As for Robittybob1's claim that velocity is not something that can be directly measured, that is not a well-supported position and has nothing to do with the physics that you are trying to learn.
Robittybob1
QUOTE (rpenner+Jun 30 2012, 05:35 PM)
....
As for Robittybob1's claim that velocity is not something that can be directly measured, that is not a well-supported position and has nothing to do with the physics that you are trying to learn.

What I was thinking is to measure velocity don't you measure distance traveled in a certain time, so you need to have two measurements before you do the calculation. So is that a direct measurement?
rpenner
In a mirror's co-moving frame of reference the magnitude of momentum in equals momentum out. So if the momentum of light sent to a mirror doesn't match the momentum of returning light that tells you something about relative motion of the mirror.

This is true with even individual photons.

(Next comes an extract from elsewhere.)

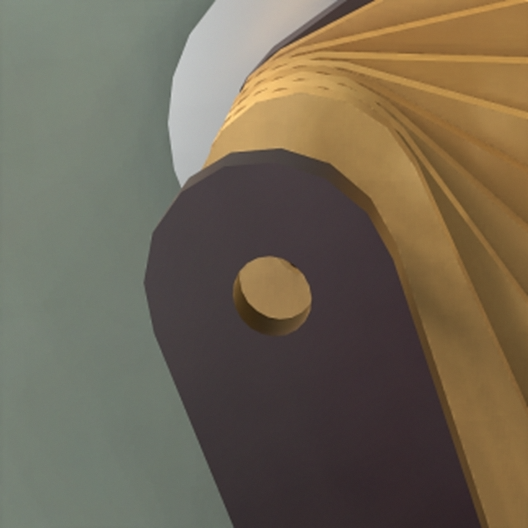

So instantaneous velocity seems to strongly represent a measurable property of objects in the real universe.
Robittybob1
So when a mirror is moving toward the beam of light is the momentum in higher than momentum out?

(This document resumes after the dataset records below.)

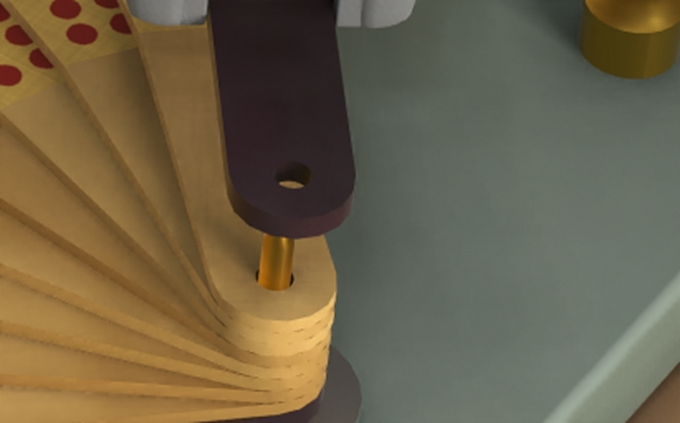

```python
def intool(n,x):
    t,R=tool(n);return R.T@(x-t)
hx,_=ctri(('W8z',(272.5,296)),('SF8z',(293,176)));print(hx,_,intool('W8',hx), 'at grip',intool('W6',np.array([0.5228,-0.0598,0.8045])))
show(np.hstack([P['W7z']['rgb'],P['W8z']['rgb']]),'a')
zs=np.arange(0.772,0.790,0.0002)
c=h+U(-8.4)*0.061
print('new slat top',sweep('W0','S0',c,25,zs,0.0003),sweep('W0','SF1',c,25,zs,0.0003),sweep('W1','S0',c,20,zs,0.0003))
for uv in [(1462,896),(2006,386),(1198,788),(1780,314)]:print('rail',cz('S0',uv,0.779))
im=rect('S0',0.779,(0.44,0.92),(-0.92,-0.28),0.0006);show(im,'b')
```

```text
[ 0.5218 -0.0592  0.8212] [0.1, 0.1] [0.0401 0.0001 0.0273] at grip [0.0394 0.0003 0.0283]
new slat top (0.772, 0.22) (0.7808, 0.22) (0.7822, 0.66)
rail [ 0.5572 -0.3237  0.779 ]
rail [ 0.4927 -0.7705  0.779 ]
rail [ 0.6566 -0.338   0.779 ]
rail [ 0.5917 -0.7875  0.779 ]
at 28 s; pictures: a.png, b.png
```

I would be very interested to see a link to something I could read up on this please.
boit
Momentum must be conserved and ya all know that all ballistic theories of light ware disapproved long time ago. A moving mirror can only impart momentum to the photon, it can't make the photon move any faster. A photon is massless and things that are massless at rest can never be accelerated. They have momentum though whose magnitude can increase in accelerated frames. It will register as higher frequency. A Doppler shift of sorts.
rpenner
Photon momentum is proportional to their energy which is proportional to their frequency -- but bringing up that photons with different momenta all travel at the same speed is getting to be off-topic for a thread started by a first-week question on Newtonian kinematics.

If you bounce a ball off of a stationary wall, it bounces back with (approximately) the same horizontal momentum. If the wall is moving toward you then the ball bounces back harder than you threw it. While very few actual walls move, the principle is why home runs travel further than fastballs.
Robittybob1
QUOTE (rpenner+Jul 4 2012, 06:24 AM)
Photon momentum is proportional to their energy which is proportional to their frequency -- but bringing up that photons with different momenta all travel at the same speed is getting to be off-topic for a thread started by a first-week question on Newtonian kinematics.

If you bounce a ball off of a stationary wall, it bounces back with (approximately) the same horizontal momentum. If the wall is moving toward you then the ball bounces back harder than you threw it. While very few actual walls move, the principle is why home runs travel further than fastballs.

With the ball the speed is faster after hitting the moving wall. You could say the closing speed of the wall - ball is faster when the wall is moving toward the ball.

Faster after, not before hitting the wall. OK.

But if we replace a ball with a photon and the wall with a moving mirror the frequency of the light is higher coming off the mirror compared to the incoming frequency.

Yet is true that if the mirror was an observer the frequency of the light would be higher even before it hit the mirror? (Terrell Rotation effect of observing incoming light being blue-shifted)
boit
Funny thing is that individual photon will degrade. I saw in another site someone (not an authority) stating that if anything the photon will red shift after bouncing off a mirror (the mirror was stationary in their case).
Simple Netwnonian Mechanics: ball moves faster after colliding with a moving wall
Elementary Einstein relativity: photon shift frequency after bouncing off a moving mirror (a la speed gun radio waves).
rpenner
That makes no sense. If the source of the claim is not an authority, why do you take the source's statement as factual?